Evelina nació en Virreyes, San Fernando, en una familia de clase media baja. Su mamá se quedó desocupada con la crisis del 2001 y accedió a planes sociales. “Tuvimos que remarla feo”, dice ella. Hubo momentos, cuenta, que con sus hermanos iban a comer a una iglesia evangélica que les proveía un plato. Vivió un tiempo fuera de su casa, en la calle, dice. Iba y venía.  También cuenta que conoció la violencia de género de la mano de un novio adolescente que le pegaba. Y que tuvo un intento de suicidio, con pastillas. Hasta que el fútbol le abrió otros horizontes. Le dio oportunidades. Y ella ahora busca a través de AFFAR que otras pibas también las tengan.

Al fútbol llegó por casualidad. Y un día, acompañando a una amiga, se probó en Platense y quedó en el equipo. Pero nunca descolló. Y decidió estudiar como DT en la escuela de la AFA. En 2012 dirigió el equipo argentino en el Homeless World Cup. Y después armó equipos de futsal femenino en varios clubes y creó AFFAR. Un día una chica ciega le escribió y le pidió que armara una equipo para mujeres no videntes, y ella se conmovió cuando se dio cuenta de que en Buenos Aires no había ninguno, mientras que “Los Murciélagos –como se llama a la selección masculina de futbol para ciegos– tiene ya veinte años”. “No sabía nada. Tuve que aprender todo”, aclara. Hoy hay dos planteles femeninos en el ámbito porteño, con uno de ellos entrenan en el Club Banco Nación. Los primeros equipos femeninos de ciegas nacieron en Córdoba y Salta.

Mucha gente piensa que ser feminista es querer ser superior a los hombres, como si fueras una renegada del sistema. Las feministas queremos los mismos derechos –dice ella.

Ella está en pareja hace siete años con otra mujer, también jugadora de fútbol. Viven en una casa del barrio de Nuñez, “con patio y perro”. Evelina abrió una escuela de fútbol que lleva su nombre, y tiene dos sedes, en la ciudad de Buenos Aires. “El desafío es darle las mismas oportunidades a las chicas que quieren jugar en Buenos Aires, donde tenemos acceso a todo, que en el interior del país”, se propone.

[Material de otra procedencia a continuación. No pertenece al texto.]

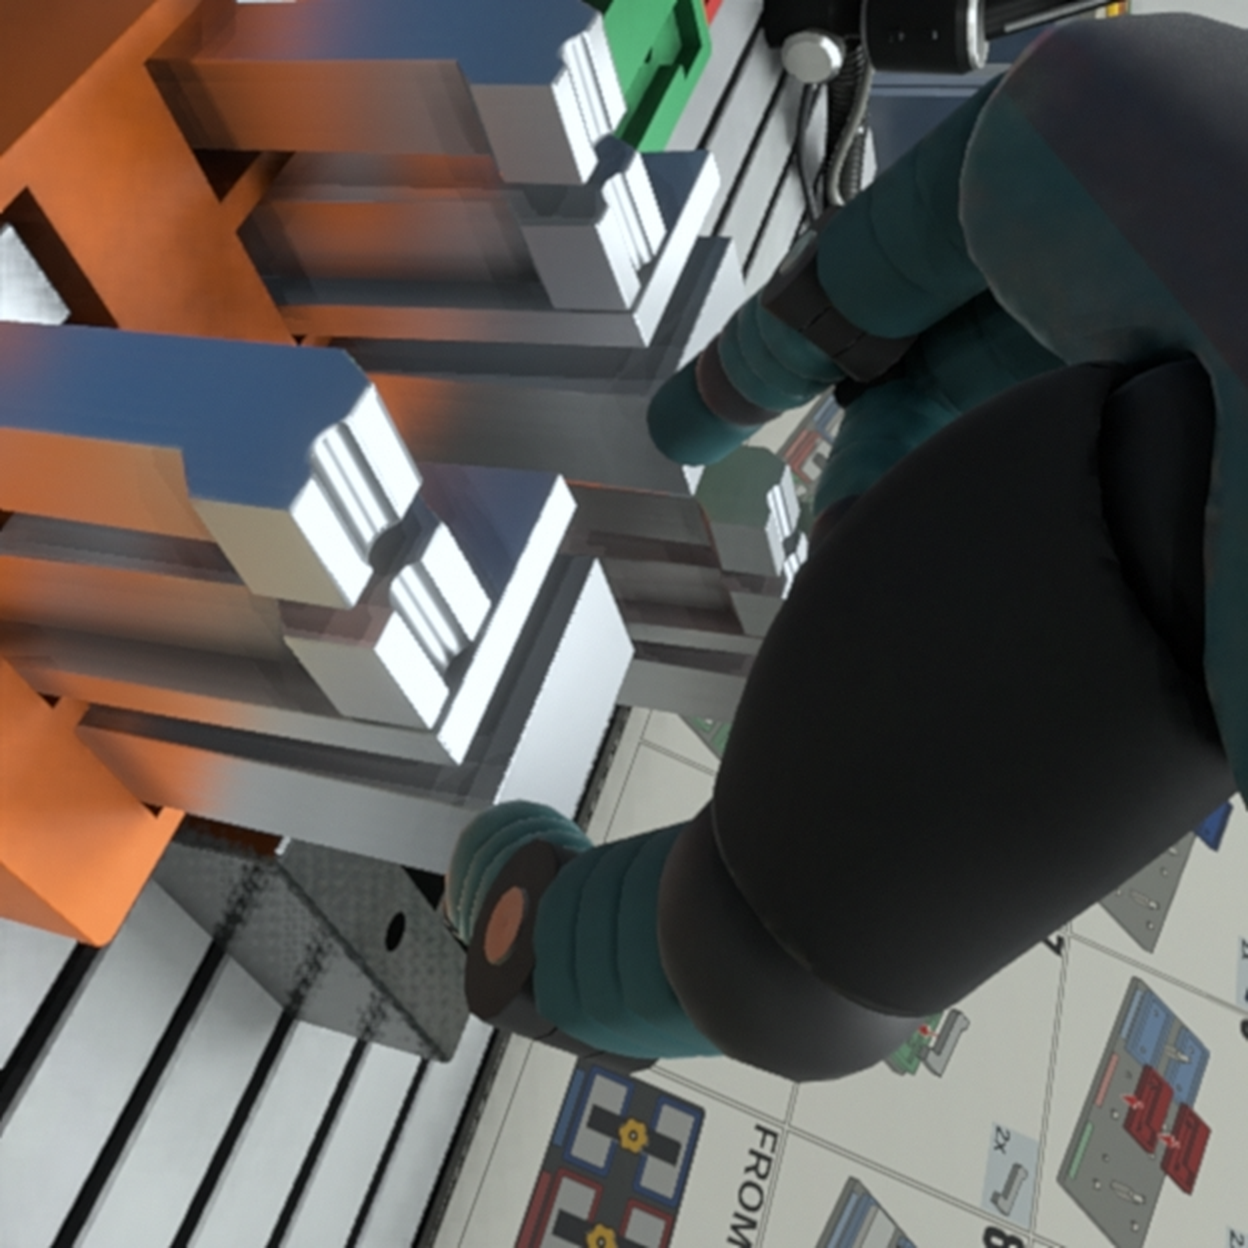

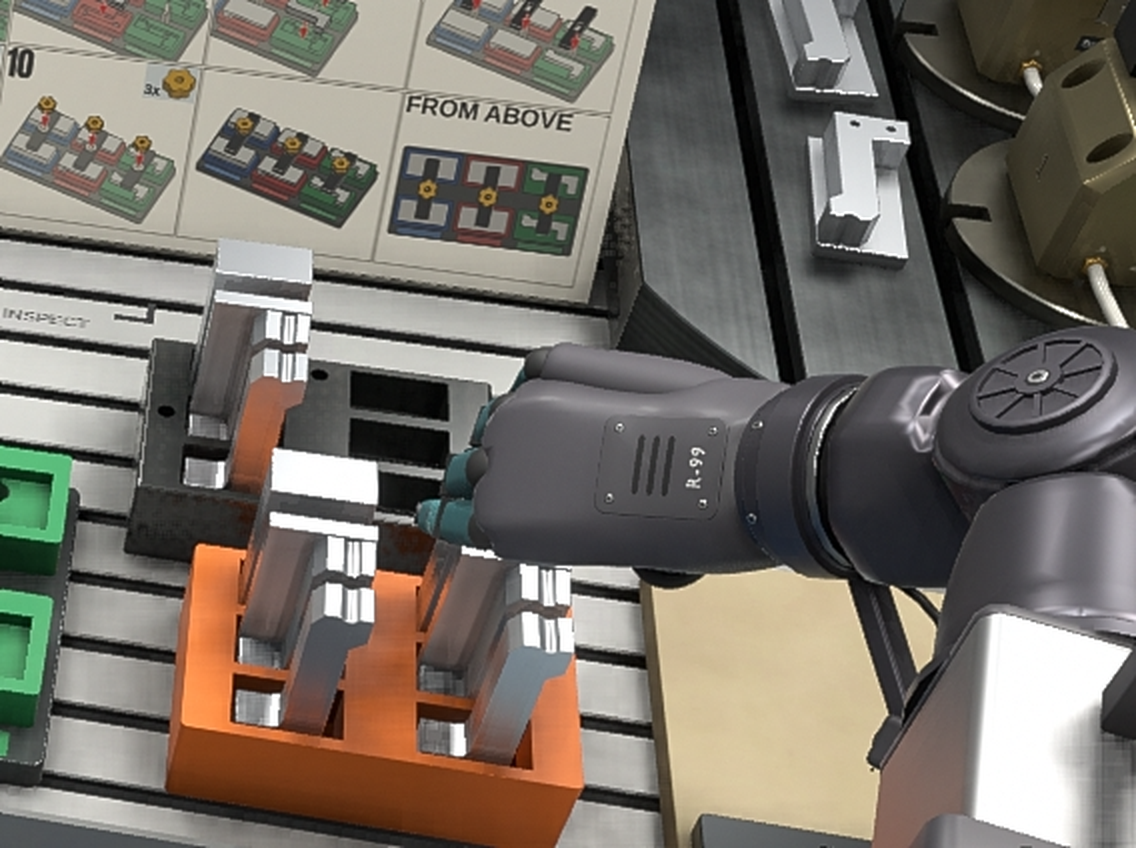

En 2016, la AFFAR adhirió a la campaña de la ONU “Únete Latinoamérica” para poner fin a la violencia de género. “La idea era organizar torneos para concientizar sobre el tema con la excusa del fútbol”, cuenta. Después, desde Naciones Unidas le propusieron unirse al programa “Agenda 2030 de los objetivos de desarrollo sostenibles” para promover con la asociación metas como la posibilidad de tener una vida sana, educación inclusiva y de calidad y lograr la igualdad de géneros.

La semana próxima, Evelina viajará a Nueva York, donde contará en la sede de la ONU, ante jóvenes de todo el mundo, sus proyectos, sueños y desafíos para que el fútbol le abra puertas a otras pibas.